Trump’s infrastructure plans win OECD backing
Donald Trump’s economic plans received strong backing from the Organisation for Economic Co-operation and Development on Monday, with the international organisation predicting the president-elect’s infrastructure plans would increase US growth, combat inequality and energise discouraged workers.
In contrast to its support for US policy, the Paris-based OECD’s twice-yearly economic outlook is cool on the UK outlook, marking down Britain’s economic prospects on the view that the UK is heading for a hard Brexit in 2019.
Equity markets have already rallied on the expectation of a boost to US growth from looser fiscal policy and the OECD’s support marks the first leading international organisation to validate financial market bets.

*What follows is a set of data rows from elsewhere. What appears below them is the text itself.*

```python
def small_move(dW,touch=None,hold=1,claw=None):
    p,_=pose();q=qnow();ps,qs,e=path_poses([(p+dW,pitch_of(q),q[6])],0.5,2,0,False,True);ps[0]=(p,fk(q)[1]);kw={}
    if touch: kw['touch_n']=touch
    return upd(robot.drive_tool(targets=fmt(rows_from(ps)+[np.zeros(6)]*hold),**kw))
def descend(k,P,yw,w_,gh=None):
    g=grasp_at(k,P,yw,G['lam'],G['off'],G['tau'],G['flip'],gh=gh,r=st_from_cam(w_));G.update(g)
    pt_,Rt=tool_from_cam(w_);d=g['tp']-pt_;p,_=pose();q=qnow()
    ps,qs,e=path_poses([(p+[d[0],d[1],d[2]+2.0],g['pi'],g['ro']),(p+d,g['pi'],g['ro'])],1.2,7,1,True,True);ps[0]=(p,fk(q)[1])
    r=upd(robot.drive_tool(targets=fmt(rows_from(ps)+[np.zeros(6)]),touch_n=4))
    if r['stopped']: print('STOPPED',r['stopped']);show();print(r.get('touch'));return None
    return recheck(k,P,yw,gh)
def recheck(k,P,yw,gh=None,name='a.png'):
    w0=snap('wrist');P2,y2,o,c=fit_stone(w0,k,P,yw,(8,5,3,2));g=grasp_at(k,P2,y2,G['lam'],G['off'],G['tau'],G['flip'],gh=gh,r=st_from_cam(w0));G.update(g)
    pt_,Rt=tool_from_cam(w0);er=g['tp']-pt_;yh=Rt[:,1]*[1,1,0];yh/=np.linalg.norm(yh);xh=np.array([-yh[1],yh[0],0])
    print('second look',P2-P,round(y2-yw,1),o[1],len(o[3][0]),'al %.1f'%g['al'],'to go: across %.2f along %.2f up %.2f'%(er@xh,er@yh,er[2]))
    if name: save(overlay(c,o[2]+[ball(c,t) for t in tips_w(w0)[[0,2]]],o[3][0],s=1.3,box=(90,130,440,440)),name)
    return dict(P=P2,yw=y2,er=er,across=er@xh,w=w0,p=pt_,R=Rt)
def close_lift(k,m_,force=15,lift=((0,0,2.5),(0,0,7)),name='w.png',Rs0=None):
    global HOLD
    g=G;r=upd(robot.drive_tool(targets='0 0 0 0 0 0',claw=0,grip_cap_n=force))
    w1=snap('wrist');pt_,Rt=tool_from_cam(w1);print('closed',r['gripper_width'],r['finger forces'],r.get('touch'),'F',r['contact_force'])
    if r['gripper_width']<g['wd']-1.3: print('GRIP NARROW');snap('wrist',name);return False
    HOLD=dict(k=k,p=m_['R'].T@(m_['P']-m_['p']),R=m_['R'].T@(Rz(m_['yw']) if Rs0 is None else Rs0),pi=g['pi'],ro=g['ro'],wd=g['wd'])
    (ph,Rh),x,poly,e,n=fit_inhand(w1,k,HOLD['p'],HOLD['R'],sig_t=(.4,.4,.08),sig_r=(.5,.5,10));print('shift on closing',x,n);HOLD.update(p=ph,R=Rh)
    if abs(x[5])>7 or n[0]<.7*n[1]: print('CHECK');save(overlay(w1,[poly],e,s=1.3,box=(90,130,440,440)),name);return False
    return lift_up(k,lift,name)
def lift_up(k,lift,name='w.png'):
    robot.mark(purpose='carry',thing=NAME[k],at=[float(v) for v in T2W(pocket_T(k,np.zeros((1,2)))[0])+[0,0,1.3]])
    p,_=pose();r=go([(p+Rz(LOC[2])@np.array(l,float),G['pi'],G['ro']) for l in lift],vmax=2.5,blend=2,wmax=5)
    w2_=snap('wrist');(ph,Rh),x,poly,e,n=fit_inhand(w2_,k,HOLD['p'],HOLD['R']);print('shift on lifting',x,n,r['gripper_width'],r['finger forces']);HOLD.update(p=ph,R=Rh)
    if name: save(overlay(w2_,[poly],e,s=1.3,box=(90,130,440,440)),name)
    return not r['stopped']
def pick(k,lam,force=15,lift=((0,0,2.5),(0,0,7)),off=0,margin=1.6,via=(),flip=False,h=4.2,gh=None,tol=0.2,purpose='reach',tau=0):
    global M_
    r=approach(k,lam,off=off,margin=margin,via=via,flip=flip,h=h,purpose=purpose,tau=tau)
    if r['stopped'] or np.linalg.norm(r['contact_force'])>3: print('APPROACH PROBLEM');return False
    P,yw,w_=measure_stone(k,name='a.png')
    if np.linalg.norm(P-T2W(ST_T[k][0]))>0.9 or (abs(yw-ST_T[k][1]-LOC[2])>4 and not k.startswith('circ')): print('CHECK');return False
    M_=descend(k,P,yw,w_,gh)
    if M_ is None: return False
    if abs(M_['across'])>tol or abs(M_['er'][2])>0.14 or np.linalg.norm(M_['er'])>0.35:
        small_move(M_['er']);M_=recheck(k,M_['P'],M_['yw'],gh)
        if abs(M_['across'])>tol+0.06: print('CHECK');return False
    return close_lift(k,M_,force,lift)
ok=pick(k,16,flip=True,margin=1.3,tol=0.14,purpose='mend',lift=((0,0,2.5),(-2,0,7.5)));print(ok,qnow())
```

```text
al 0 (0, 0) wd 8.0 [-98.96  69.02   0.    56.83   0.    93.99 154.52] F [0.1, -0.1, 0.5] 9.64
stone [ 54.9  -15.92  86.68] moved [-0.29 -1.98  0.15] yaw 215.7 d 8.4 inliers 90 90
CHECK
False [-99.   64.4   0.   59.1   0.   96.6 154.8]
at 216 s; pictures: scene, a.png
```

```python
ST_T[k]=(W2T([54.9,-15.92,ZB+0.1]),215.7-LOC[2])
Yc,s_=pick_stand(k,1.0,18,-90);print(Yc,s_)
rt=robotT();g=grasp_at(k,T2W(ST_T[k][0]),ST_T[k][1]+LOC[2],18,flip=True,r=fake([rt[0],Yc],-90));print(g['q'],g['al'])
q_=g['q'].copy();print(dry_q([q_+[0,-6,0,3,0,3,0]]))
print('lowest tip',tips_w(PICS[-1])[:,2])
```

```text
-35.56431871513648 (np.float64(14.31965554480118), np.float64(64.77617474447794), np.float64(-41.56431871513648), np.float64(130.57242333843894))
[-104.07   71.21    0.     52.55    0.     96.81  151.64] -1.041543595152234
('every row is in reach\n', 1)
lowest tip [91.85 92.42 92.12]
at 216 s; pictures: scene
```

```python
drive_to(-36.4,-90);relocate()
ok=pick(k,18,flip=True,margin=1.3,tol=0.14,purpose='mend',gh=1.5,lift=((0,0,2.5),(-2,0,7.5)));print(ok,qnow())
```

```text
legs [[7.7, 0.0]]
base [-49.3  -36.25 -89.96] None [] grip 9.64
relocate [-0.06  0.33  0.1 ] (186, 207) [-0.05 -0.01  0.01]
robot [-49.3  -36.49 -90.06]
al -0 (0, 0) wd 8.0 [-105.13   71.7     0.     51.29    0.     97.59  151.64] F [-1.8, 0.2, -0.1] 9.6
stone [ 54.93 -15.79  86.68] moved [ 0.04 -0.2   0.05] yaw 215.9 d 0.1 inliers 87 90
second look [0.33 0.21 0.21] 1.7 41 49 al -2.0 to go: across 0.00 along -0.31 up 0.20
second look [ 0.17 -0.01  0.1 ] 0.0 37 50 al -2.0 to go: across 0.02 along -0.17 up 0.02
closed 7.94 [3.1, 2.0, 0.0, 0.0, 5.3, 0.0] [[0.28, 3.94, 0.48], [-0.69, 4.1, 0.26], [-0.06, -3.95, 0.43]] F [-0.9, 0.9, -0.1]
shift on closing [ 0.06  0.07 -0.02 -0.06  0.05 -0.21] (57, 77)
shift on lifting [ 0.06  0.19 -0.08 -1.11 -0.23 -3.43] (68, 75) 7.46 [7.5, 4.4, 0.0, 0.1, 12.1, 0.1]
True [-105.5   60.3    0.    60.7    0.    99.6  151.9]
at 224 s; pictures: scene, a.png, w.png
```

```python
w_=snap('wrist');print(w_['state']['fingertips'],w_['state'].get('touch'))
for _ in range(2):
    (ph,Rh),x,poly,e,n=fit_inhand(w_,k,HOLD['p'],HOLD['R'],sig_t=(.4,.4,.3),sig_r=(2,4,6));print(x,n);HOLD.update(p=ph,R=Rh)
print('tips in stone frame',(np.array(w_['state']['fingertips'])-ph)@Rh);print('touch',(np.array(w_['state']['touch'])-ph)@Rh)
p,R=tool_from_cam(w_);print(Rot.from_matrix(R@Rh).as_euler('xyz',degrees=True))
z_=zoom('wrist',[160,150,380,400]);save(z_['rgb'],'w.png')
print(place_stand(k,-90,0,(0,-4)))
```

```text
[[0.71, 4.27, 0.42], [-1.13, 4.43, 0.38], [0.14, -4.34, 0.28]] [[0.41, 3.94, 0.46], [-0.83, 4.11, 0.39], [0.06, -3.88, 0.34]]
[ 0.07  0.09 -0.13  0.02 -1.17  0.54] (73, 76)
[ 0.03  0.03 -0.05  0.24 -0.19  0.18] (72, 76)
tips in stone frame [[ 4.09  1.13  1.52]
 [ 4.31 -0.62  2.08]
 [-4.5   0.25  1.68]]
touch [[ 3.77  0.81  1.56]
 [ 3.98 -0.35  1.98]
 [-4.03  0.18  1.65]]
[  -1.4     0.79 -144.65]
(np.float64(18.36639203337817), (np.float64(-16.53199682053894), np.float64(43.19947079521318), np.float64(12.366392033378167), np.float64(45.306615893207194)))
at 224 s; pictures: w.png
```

The OECD’s support highlights how views of US prospects have altered over the past two months. Before the US election, international financial institutions, such as the International Monetary Fund and World Bank, feared a Trump presidency and officials discussed him as a sort of Voldemort for the global economic order — like the villain in Harry Potter, his name spoken only in hushed tones and behind closed doors.
Having long been a staunch supporter of budgetary prudence, the OECD has performed a U-turn over the past year, as it has become concerned that if governments do not use low interest rates to boost capital investment, advanced economies will become stuck in a low growth trap.
Catherine Mann, chief economist of the OECD said: “We are concerned about the extent to which asset prices are underpinned by low interest rates — so monetary policy has been over-burdened and there is now a premium on getting fiscal levers pulled in the right way”.
The latest OECD forecasts in its economic outlook show improvements to growth forecasts for 2017, which are directly caused by the organisation’s positive view of US tax and public spending policy after the election.
The US is expected to be the best performing large advanced economy in 2017, growing 2.3 per cent with the eurozone growing 1.6 per cent, 1.2 per cent in the UK and only 1 per cent in Japan.
“[The Trump fiscal effect] is an important part of our projection,” Ms Mann told the FT. “We don’t think anything will happen over the next six months, but we expect [a stimulus worth] 0.25 to 0.5 per cent of national income in the second half of 2017, mostly spent on public infrastructure and 1 per cent or so in 2018 coming from tax cuts.”
The outlook says US policies might even help get the world out of a rut. More active fiscal policy, it says, “should revive expectations for faster and more inclusive growth, thus allowing monetary policy to move toward a more neutral stance in the United States at least, and possibly other countries as well”.
“The boost to [US] spending on infrastructure and other investments (such as improving skills and facilitating job-finding success through more active labour market policies and the provision of child care) will combat inequality and counter the steady decline in labour force participation rates, both by prime-age men and women,” the report says.
Amid the praise for Mr Trump’s policies, the OECD warns that if he carries out his threats to raise trade barriers, the gains would disappear. “Trade protectionism shelters some jobs, but worsens prospects and lowers wellbeing for many others,” says.
It is similar concerns that have led the organisation to double-down on its dim view of Brexit, producing forecasts based on Britain moving to trade with the rest of the EU on World Trade Organisation rules from 2019, a so-called “hard Brexit”.
“The unpredictability of the exit process from the European Union is a major downside risk for the economy. Uncertainty could hamper domestic and foreign investment more than projected and the pass-through of currency depreciation to prices could be larger, deepening the extent of stagflation,” the OECD warned.
The OECD said there was room for fiscal expansion also in Britain, Germany, France, Belgium and Russia, but recommended that China, Hungary and Israel should move to a much tighter budgetary stance.